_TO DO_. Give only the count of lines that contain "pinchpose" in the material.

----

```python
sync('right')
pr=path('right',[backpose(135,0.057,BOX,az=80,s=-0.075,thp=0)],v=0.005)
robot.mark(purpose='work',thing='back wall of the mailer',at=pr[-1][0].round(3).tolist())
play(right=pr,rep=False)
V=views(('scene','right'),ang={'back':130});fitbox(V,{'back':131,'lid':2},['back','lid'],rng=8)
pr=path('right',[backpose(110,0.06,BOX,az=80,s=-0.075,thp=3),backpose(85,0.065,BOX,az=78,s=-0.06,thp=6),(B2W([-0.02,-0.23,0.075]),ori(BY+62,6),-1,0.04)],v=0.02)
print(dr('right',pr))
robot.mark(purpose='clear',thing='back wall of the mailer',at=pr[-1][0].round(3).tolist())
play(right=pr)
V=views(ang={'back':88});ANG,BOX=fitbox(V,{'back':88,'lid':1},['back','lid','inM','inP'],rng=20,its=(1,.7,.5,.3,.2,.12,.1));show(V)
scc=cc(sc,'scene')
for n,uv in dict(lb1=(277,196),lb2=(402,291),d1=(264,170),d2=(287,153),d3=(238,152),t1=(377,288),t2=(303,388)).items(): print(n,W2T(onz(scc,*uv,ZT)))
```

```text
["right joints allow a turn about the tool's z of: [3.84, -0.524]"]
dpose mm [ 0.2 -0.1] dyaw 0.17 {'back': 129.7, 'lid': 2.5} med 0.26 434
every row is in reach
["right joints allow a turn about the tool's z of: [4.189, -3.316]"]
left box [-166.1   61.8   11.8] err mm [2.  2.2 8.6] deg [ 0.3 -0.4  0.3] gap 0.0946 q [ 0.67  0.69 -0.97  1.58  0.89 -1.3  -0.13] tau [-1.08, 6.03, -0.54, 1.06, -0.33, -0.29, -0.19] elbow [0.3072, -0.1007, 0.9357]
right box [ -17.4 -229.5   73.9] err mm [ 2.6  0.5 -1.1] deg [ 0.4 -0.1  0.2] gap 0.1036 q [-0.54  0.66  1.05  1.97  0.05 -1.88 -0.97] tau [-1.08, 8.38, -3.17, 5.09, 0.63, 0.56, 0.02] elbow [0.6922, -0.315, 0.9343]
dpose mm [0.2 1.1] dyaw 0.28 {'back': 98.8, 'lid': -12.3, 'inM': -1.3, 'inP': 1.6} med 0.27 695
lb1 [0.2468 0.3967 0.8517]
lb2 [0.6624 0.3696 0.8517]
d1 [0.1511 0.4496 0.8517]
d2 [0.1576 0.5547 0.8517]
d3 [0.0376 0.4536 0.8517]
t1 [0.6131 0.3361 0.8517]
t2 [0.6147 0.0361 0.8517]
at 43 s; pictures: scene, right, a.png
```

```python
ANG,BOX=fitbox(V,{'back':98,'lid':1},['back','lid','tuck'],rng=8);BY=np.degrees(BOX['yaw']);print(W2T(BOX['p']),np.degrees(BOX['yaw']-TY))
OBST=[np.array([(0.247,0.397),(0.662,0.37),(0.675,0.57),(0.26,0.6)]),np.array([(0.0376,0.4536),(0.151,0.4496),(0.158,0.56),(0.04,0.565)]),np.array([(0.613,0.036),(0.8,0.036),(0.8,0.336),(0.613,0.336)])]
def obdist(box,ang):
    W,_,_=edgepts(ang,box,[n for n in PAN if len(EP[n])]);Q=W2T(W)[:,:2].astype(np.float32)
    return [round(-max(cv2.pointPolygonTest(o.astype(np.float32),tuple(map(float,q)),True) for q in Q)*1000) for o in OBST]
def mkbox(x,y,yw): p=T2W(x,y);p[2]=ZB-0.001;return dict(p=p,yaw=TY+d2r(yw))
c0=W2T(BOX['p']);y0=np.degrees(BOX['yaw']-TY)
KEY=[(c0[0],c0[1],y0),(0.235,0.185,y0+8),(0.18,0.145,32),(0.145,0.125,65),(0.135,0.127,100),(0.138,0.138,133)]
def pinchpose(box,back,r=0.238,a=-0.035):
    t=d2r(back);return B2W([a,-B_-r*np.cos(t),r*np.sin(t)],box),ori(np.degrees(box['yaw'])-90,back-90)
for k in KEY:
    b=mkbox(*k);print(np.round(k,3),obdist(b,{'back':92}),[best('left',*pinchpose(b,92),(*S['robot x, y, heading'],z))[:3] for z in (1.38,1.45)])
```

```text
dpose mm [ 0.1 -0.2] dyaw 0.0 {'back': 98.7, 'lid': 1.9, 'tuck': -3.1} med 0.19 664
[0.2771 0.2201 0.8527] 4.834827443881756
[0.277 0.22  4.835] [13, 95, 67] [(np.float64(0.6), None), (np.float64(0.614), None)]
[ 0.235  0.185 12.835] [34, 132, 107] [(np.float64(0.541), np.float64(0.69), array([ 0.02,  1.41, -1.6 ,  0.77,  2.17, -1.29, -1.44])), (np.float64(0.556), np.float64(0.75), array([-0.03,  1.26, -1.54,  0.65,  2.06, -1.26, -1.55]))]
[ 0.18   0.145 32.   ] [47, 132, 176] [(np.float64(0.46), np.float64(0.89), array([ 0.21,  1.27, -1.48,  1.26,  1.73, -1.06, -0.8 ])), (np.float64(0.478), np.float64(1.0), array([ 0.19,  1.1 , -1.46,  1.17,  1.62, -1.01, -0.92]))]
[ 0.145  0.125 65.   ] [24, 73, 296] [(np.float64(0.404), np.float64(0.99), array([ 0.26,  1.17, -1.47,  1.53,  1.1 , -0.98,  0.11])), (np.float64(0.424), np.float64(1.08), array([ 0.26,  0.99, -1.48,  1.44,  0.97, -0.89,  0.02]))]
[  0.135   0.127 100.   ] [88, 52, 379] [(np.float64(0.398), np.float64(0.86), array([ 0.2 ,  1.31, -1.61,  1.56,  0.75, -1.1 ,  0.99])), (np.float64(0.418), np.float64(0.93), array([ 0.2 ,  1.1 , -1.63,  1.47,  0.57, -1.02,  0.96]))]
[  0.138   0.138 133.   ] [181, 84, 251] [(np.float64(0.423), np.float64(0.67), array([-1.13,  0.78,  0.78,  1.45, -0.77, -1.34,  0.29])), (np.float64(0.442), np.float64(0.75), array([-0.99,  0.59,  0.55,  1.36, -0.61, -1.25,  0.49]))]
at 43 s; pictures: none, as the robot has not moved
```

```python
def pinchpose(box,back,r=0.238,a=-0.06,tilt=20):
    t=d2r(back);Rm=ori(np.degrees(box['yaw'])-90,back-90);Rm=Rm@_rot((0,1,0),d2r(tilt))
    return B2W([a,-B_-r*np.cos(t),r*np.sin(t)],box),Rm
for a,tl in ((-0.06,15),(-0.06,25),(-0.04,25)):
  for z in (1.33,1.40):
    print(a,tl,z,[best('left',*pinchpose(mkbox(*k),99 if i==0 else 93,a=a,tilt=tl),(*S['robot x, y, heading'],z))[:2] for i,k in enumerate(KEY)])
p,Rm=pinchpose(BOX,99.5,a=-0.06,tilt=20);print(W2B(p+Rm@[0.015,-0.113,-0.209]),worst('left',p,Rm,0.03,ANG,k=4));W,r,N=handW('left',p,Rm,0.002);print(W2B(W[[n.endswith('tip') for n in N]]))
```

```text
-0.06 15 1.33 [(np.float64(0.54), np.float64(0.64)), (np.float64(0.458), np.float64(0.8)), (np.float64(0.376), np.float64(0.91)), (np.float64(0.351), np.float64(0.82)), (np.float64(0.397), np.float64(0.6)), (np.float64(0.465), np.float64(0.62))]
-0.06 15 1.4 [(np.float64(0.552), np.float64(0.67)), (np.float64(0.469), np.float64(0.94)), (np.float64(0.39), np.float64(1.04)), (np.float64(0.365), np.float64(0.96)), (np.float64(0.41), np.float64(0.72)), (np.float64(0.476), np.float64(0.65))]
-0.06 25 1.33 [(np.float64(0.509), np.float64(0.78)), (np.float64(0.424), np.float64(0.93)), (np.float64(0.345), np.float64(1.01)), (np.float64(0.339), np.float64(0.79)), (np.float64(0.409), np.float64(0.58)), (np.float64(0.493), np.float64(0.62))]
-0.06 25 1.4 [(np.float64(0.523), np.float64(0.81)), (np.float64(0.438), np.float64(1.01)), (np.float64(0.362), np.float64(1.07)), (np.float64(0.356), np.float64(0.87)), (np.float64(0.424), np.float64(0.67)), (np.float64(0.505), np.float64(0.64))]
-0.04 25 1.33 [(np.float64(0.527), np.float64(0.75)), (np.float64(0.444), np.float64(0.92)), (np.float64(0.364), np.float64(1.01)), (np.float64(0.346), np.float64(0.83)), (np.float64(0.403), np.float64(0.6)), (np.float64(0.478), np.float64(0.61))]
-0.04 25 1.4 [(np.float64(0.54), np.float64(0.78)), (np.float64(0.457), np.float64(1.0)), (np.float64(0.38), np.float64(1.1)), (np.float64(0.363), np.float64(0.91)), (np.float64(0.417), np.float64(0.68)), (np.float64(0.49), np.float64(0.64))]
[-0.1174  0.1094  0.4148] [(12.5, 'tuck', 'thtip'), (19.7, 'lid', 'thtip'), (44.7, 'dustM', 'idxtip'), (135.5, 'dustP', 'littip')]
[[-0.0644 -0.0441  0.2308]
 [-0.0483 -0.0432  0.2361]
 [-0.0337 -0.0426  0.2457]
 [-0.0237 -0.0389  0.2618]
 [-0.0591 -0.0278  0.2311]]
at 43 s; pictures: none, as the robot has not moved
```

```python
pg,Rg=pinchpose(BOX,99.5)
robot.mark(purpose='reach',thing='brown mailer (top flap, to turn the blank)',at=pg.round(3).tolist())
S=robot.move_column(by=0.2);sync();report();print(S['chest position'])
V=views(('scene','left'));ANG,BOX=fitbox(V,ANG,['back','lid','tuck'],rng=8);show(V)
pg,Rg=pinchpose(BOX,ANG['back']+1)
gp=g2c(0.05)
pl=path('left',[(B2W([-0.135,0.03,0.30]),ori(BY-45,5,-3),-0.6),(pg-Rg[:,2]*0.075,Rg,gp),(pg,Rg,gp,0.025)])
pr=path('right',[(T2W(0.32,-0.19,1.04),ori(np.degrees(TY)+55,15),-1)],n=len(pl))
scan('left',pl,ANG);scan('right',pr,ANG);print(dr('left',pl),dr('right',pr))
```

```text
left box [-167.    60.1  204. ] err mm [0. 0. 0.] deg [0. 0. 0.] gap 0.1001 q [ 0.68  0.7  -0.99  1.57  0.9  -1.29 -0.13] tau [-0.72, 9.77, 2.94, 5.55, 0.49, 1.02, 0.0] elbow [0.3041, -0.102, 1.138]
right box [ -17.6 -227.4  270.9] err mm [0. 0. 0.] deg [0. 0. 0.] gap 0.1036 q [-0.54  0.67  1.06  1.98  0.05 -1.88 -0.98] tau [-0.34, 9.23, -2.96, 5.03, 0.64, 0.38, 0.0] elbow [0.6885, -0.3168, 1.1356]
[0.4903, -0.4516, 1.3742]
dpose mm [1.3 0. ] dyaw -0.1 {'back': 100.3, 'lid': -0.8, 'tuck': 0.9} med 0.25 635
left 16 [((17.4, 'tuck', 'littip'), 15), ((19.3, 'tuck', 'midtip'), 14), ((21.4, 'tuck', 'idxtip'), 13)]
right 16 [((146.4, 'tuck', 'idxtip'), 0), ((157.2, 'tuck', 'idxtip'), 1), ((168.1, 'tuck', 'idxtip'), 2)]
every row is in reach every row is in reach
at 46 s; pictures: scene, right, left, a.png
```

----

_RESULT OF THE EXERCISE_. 7